Chiedetelo ad un folle cos’è la felicità. Guardatelo ridere, urlare, saltare di gioia. Osservate i suoi movimenti confusi, morbidi. Ascoltate i suoi versi senza senso, sillabe che corrono veloci, liberate dalla morsa dei denti.
Chiedetelo ad un bambino cos’è la felicità. La sola parola basterà ad illuminare il suo viso di un sorriso contagioso, intimo. Scrutate nei suoi occhi la profonda bellezza che affiora. Non c’è ombra, non c’è rimorso.
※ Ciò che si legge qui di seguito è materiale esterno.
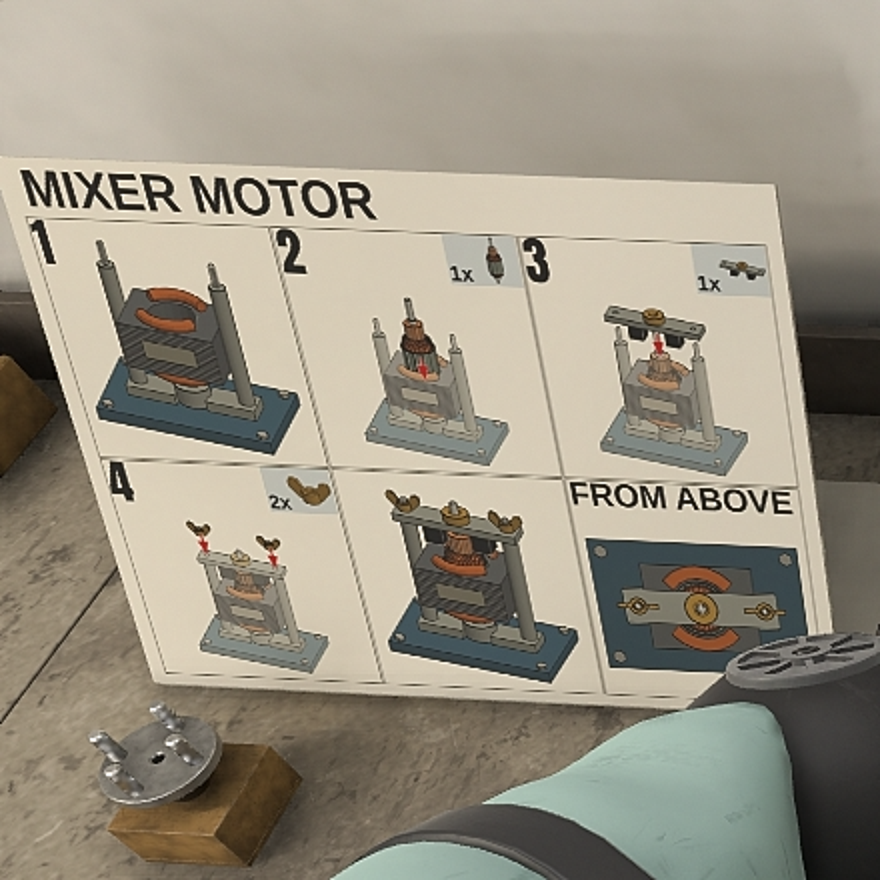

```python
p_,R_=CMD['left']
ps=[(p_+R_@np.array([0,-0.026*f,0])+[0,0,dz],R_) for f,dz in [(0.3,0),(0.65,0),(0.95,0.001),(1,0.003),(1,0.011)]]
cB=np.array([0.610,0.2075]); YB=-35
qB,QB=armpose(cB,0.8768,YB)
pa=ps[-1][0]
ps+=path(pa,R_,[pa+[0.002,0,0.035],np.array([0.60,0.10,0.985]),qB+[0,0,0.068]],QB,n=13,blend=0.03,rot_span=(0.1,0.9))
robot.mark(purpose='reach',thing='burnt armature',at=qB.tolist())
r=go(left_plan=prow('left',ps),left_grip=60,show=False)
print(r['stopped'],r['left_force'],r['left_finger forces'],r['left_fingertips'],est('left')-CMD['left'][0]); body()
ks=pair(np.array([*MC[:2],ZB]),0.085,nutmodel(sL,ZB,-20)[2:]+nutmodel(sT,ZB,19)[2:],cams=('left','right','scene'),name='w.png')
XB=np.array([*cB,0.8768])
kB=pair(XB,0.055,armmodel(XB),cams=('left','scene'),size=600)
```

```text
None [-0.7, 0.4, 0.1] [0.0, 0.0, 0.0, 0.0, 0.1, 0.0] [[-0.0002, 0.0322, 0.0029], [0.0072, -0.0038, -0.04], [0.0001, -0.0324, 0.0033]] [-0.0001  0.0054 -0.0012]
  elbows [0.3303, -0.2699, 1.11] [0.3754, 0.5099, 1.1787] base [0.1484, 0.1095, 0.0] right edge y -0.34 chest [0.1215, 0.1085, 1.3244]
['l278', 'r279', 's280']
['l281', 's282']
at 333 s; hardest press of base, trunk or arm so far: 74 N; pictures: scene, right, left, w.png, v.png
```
Chiedetegli cosa lo rende felice e vi elencherà una lista interminabile di piccole cose, apparentemente banali, profondamente essenziali.
Non chiedetelo a noi sciocchi. Noi che ci facciamo dominare dalla ragione. Noi segnati dall’esperienza. Per noi la felicità è mutevole, sfuggente, impalpabile. è il riflesso del sole sulle increspature delle nostre onde. Dura il tempo necessario a rincorrerne un’altro, più forte, più abbagliante.
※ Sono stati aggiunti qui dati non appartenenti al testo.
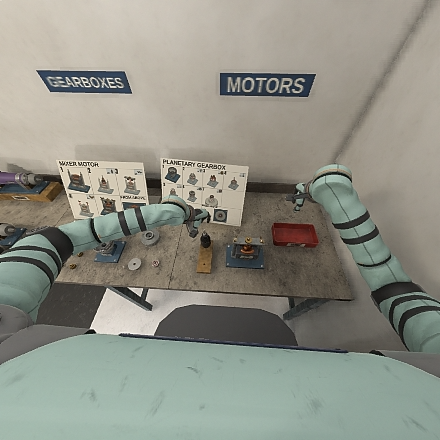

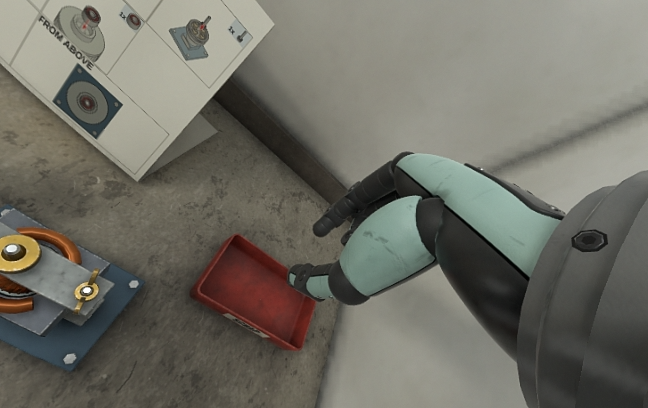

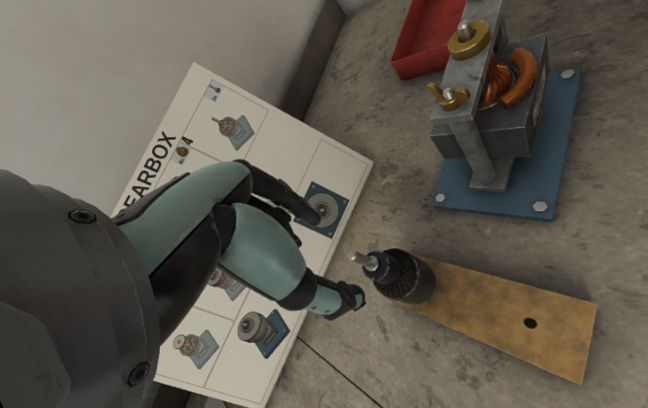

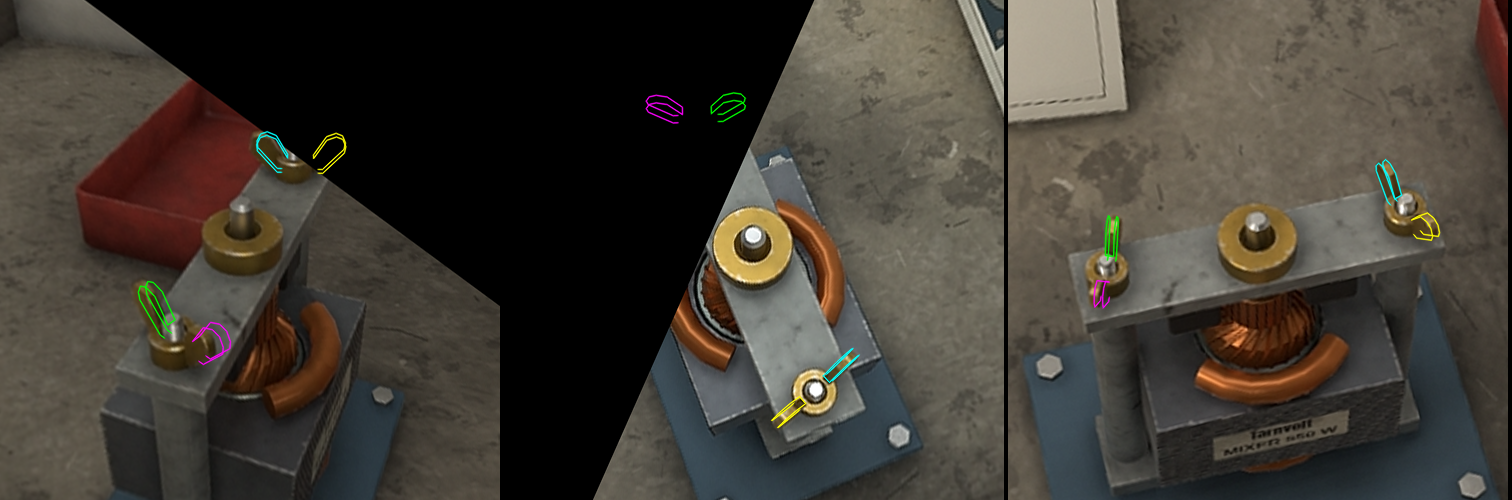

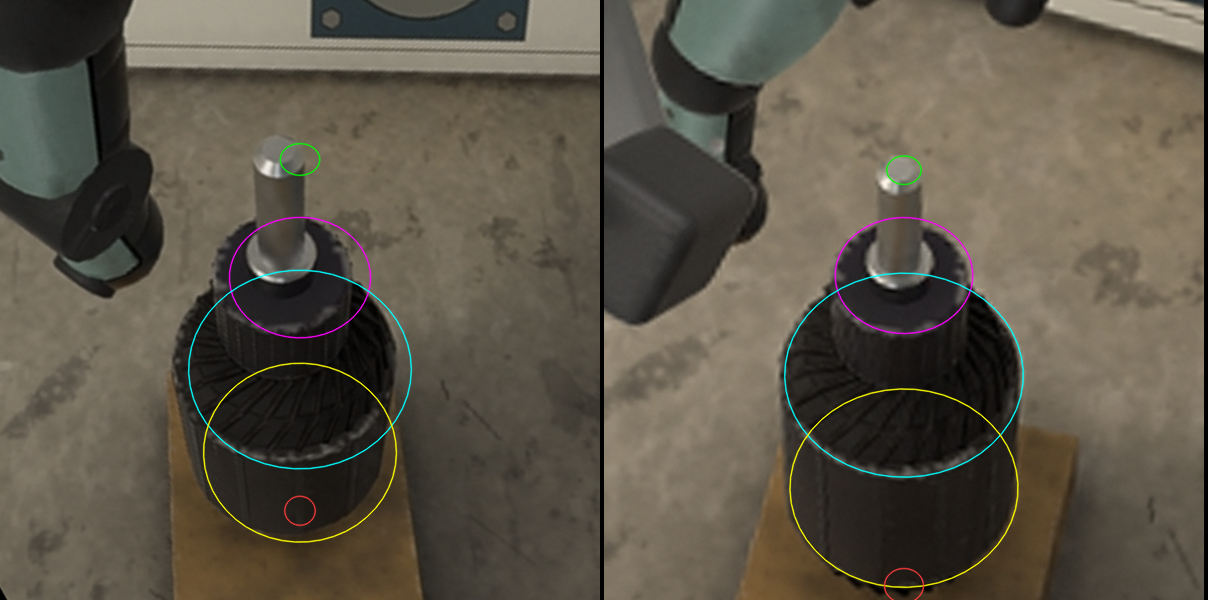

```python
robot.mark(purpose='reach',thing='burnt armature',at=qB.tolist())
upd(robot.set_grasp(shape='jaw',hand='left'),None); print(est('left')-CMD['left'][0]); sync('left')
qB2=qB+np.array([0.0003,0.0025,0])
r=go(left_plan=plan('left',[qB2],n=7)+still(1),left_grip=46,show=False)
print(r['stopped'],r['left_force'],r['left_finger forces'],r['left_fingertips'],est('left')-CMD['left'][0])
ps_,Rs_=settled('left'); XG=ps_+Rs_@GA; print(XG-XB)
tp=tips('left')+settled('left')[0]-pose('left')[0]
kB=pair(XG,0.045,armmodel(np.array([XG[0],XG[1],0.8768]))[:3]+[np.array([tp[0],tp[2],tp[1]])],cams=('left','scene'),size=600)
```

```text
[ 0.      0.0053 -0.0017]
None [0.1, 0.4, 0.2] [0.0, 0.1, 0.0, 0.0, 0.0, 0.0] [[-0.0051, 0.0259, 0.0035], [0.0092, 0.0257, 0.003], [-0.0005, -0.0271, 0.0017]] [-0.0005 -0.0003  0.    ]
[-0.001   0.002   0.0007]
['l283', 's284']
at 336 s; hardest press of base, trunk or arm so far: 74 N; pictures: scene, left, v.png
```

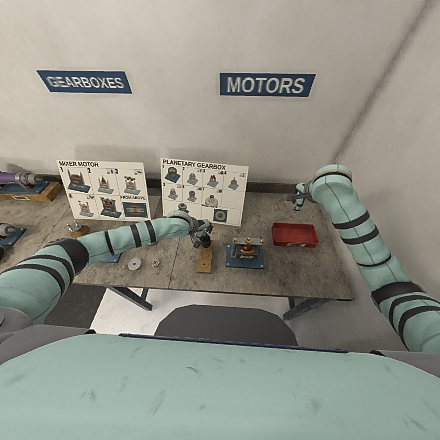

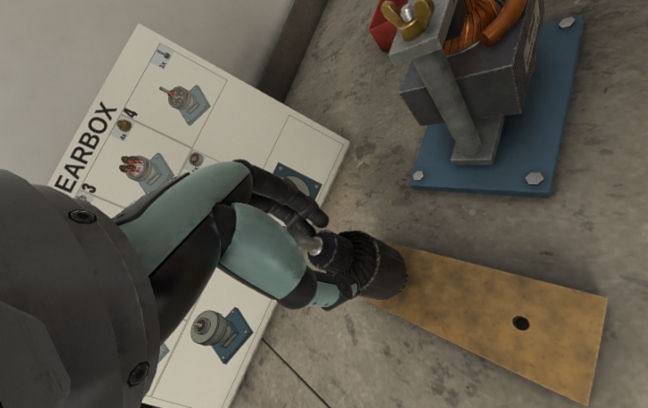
Per noi la felicità è l’ora di pittura tra filosofia e matematica, è quell’ inafferrabile lampo tra il desiderio e il rimorso.
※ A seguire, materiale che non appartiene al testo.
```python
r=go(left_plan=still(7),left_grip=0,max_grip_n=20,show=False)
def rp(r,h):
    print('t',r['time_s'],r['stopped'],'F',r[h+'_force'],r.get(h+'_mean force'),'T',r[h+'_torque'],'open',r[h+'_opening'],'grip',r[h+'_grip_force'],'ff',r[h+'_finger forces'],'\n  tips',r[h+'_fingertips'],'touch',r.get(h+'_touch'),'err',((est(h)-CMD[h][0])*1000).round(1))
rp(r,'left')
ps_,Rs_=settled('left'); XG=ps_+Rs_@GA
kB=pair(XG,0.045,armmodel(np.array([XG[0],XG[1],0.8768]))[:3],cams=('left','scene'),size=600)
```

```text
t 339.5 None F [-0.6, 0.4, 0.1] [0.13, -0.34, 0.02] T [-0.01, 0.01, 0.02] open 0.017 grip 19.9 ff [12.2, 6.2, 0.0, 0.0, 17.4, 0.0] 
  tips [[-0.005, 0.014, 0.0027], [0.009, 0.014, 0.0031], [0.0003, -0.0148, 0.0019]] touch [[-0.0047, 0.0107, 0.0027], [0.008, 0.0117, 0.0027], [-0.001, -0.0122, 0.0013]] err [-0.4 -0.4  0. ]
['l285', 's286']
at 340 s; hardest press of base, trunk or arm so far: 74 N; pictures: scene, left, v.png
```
Troppo breve per essere compresa, troppo penetrante per non essere pretesa.
Non chiedetelo a noi sciocchi che passiamo la vita a ricercarla, altrove da noi, nelle cose che diventano, col passare degli anni, sempre più articolate e complesse e abbiamo perso gli strumenti per poterla assaporare. Piccoli bocconi, una volta ogni tanto. Praticamente una carestia.
Che cos’è la felicità?
Sorpresa, amore, tenerezza, bellezza. Novità soprattutto. Veloce e intensa. In definitiva il gelato alla nocciola prima che ti coli sulla maglietta pulita tra pentimenti e imprecazioni.